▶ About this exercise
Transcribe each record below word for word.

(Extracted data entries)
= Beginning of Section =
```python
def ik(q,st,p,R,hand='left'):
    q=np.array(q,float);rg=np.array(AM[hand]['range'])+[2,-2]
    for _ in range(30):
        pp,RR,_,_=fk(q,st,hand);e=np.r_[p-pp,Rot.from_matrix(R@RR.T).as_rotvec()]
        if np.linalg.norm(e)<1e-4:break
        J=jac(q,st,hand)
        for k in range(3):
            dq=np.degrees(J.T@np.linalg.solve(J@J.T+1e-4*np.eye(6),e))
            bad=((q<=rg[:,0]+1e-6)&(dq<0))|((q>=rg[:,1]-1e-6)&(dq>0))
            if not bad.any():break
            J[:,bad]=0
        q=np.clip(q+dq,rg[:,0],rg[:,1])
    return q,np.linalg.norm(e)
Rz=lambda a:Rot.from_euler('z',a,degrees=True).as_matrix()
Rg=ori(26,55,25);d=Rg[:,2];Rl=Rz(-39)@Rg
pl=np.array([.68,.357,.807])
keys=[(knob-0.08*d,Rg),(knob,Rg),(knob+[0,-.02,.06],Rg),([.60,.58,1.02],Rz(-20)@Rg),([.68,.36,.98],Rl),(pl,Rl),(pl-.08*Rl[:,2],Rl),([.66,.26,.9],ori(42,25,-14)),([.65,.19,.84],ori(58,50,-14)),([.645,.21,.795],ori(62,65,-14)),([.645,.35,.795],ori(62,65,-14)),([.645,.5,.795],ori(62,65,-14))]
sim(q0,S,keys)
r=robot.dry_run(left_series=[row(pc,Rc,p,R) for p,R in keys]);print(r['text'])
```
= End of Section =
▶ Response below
```python
def ik(q,st,p,R,hand='left'):
    q=np.array(q,float);rg=np.array(AM[hand]['range'])+[2,-2]
    for _ in range(30):
        pp,RR,_,_=fk(q,st,hand);e=np.r_[p-pp,Rot.from_matrix(R@RR.T).as_rotvec()]
        if np.linalg.norm(e)<1e-4:break
        J=jac(q,st,hand)
        for k in range(3):
            dq=np.degrees(J.T@np.linalg.solve(J@J.T+1e-4*np.eye(6),e))
            bad=((q<=rg[:,0]+1e-6)&(dq<0))|((q>=rg[:,1]-1e-6)&(dq>0))
            if not bad.any():break
            J[:,bad]=0
        q=np.clip(q+dq,rg[:,0],rg[:,1])
    return q,np.linalg.norm(e)
Rz=lambda a:Rot.from_euler('z',a,degrees=True).as_matrix()
Rg=ori(26,55,25);d=Rg[:,2];Rl=Rz(-39)@Rg
pl=np.array([.68,.357,.807])
keys=[(knob-0.08*d,Rg),(knob,Rg),(knob+[0,-.02,.06],Rg),([.60,.58,1.02],Rz(-20)@Rg),([.68,.36,.98],Rl),(pl,Rl),(pl-.08*Rl[:,2],Rl),([.66,.26,.9],ori(42,25,-14)),([.65,.19,.84],ori(58,50,-14)),([.645,.21,.795],ori(62,65,-14)),([.645,.35,.795],ori(62,65,-14)),([.645,.5,.795],ori(62,65,-14))]
sim(q0,S,keys)
r=robot.dry_run(left_series=[row(pc,Rc,p,R) for p,R in keys]);print(r['text'])
```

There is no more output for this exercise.